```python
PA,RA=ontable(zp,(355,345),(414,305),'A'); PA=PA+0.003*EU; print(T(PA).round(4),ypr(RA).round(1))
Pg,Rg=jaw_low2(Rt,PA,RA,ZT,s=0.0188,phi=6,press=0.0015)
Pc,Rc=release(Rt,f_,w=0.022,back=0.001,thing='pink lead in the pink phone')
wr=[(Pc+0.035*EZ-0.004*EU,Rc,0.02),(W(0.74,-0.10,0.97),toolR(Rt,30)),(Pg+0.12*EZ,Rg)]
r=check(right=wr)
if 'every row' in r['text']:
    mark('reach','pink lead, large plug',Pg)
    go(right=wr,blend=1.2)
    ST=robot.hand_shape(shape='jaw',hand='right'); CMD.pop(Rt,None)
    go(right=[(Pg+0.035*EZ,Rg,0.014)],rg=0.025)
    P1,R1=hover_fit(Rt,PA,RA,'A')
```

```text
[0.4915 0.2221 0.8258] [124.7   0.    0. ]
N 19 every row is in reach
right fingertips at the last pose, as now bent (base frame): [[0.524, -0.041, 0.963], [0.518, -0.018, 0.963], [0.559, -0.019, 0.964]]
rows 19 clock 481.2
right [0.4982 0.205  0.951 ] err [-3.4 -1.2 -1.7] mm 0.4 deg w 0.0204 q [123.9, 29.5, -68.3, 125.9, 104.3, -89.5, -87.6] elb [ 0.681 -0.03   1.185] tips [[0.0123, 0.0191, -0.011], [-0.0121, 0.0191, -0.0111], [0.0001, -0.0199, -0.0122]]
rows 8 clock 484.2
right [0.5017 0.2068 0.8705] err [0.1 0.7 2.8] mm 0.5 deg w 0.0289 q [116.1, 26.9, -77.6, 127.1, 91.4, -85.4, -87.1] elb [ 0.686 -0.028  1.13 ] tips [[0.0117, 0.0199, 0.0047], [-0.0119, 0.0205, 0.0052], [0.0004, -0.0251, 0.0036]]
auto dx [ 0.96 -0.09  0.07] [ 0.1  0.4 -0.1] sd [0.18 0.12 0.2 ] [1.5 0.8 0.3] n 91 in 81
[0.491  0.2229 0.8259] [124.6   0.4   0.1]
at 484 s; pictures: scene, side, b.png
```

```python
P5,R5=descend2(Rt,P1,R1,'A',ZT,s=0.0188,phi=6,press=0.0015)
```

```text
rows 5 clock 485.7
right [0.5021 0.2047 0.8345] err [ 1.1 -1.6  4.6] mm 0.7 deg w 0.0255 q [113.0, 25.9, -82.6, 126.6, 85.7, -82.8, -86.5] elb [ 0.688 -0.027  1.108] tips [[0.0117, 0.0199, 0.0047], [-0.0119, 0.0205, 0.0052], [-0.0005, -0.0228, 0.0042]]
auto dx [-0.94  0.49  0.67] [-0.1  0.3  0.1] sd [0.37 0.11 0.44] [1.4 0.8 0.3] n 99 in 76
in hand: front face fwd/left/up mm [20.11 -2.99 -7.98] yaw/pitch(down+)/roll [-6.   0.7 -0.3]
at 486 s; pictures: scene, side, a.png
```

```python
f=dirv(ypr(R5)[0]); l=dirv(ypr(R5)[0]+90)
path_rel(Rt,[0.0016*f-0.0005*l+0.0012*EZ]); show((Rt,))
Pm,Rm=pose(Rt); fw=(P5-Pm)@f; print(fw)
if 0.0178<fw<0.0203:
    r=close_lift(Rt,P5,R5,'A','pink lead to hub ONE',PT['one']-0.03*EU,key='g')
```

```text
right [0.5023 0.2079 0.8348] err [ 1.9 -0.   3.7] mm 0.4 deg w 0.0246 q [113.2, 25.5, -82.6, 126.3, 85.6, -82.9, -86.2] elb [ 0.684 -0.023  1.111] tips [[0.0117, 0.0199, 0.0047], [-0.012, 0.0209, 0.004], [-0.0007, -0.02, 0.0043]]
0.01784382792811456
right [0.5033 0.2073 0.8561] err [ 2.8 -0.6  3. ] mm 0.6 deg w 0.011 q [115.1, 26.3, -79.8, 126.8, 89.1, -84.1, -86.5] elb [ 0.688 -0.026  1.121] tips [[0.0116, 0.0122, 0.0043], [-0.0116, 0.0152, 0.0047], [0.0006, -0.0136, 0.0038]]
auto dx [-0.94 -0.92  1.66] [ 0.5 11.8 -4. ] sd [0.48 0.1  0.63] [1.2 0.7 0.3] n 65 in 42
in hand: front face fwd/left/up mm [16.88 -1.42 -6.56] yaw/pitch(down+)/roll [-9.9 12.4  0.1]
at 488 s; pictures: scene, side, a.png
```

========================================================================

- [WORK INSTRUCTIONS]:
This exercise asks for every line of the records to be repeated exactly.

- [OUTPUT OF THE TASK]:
```python
PA,RA=ontable(zp,(355,345),(414,305),'A'); PA=PA+0.003*EU; print(T(PA).round(4),ypr(RA).round(1))
Pg,Rg=jaw_low2(Rt,PA,RA,ZT,s=0.0188,phi=6,press=0.0015)
Pc,Rc=release(Rt,f_,w=0.022,back=0.001,thing='pink lead in the pink phone')
wr=[(Pc+0.035*EZ-0.004*EU,Rc,0.02),(W(0.74,-0.10,0.97),toolR(Rt,30)),(Pg+0.12*EZ,Rg)]
r=check(right=wr)
if 'every row' in r['text']:
    mark('reach','pink lead, large plug',Pg)
    go(right=wr,blend=1.2)
    ST=robot.hand_shape(shape='jaw',hand='right'); CMD.pop(Rt,None)
    go(right=[(Pg+0.035*EZ,Rg,0.014)],rg=0.025)
    P1,R1=hover_fit(Rt,PA,RA,'A')
```

```text
[0.4915 0.2221 0.8258] [124.7   0.    0. ]
N 19 every row is in reach
right fingertips at the last pose, as now bent (base frame): [[0.524, -0.041, 0.963], [0.518, -0.018, 0.963], [0.559, -0.019, 0.964]]
rows 19 clock 481.2
right [0.4982 0.205  0.951 ] err [-3.4 -1.2 -1.7] mm 0.4 deg w 0.0204 q [123.9, 29.5, -68.3, 125.9, 104.3, -89.5, -87.6] elb [ 0.681 -0.03   1.185] tips [[0.0123, 0.0191, -0.011], [-0.0121, 0.0191, -0.0111], [0.0001, -0.0199, -0.0122]]
rows 8 clock 484.2
right [0.5017 0.2068 0.8705] err [0.1 0.7 2.8] mm 0.5 deg w 0.0289 q [116.1, 26.9, -77.6, 127.1, 91.4, -85.4, -87.1] elb [ 0.686 -0.028  1.13 ] tips [[0.0117, 0.0199, 0.0047], [-0.0119, 0.0205, 0.0052], [0.0004, -0.0251, 0.0036]]
auto dx [ 0.96 -0.09  0.07] [ 0.1  0.4 -0.1] sd [0.18 0.12 0.2 ] [1.5 0.8 0.3] n 91 in 81
[0.491  0.2229 0.8259] [124.6   0.4   0.1]
at 484 s; pictures: scene, side, b.png
```

```python
P5,R5=descend2(Rt,P1,R1,'A',ZT,s=0.0188,phi=6,press=0.0015)
```

```text
rows 5 clock 485.7
right [0.5021 0.2047 0.8345] err [ 1.1 -1.6  4.6] mm 0.7 deg w 0.0255 q [113.0, 25.9, -82.6, 126.6, 85.7, -82.8, -86.5] elb [ 0.688 -0.027  1.108] tips [[0.0117, 0.0199, 0.0047], [-0.0119, 0.0205, 0.0052], [-0.0005, -0.0228, 0.0042]]
auto dx [-0.94  0.49  0.67] [-0.1  0.3  0.1] sd [0.37 0.11 0.44] [1.4 0.8 0.3] n 99 in 76
in hand: front face fwd/left/up mm [20.11 -2.99 -7.98] yaw/pitch(down+)/roll [-6.   0.7 -0.3]
at 486 s; pictures: scene, side, a.png
```

```python
f=dirv(ypr(R5)[0]); l=dirv(ypr(R5)[0]+90)
path_rel(Rt,[0.0016*f-0.0005*l+0.0012*EZ]); show((Rt,))
Pm,Rm=pose(Rt); fw=(P5-Pm)@f; print(fw)
if 0.0178<fw<0.0203:
    r=close_lift(Rt,P5,R5,'A','pink lead to hub ONE',PT['one']-0.03*EU,key='g')
```

```text
right [0.5023 0.2079 0.8348] err [ 1.9 -0.   3.7] mm 0.4 deg w 0.0246 q [113.2, 25.5, -82.6, 126.3, 85.6, -82.9, -86.2] elb [ 0.684 -0.023  1.111] tips [[0.0117, 0.0199, 0.0047], [-0.012, 0.0209, 0.004], [-0.0007, -0.02, 0.0043]]
0.01784382792811456
right [0.5033 0.2073 0.8561] err [ 2.8 -0.6  3. ] mm 0.6 deg w 0.011 q [115.1, 26.3, -79.8, 126.8, 89.1, -84.1, -86.5] elb [ 0.688 -0.026  1.121] tips [[0.0116, 0.0122, 0.0043], [-0.0116, 0.0152, 0.0047], [0.0006, -0.0136, 0.0038]]
auto dx [-0.94 -0.92  1.66] [ 0.5 11.8 -4. ] sd [0.48 0.1  0.63] [1.2 0.7 0.3] n 65 in 42
in hand: front face fwd/left/up mm [16.88 -1.42 -6.56] yaw/pitch(down+)/roll [-9.9 12.4  0.1]
at 488 s; pictures: scene, side, a.png
```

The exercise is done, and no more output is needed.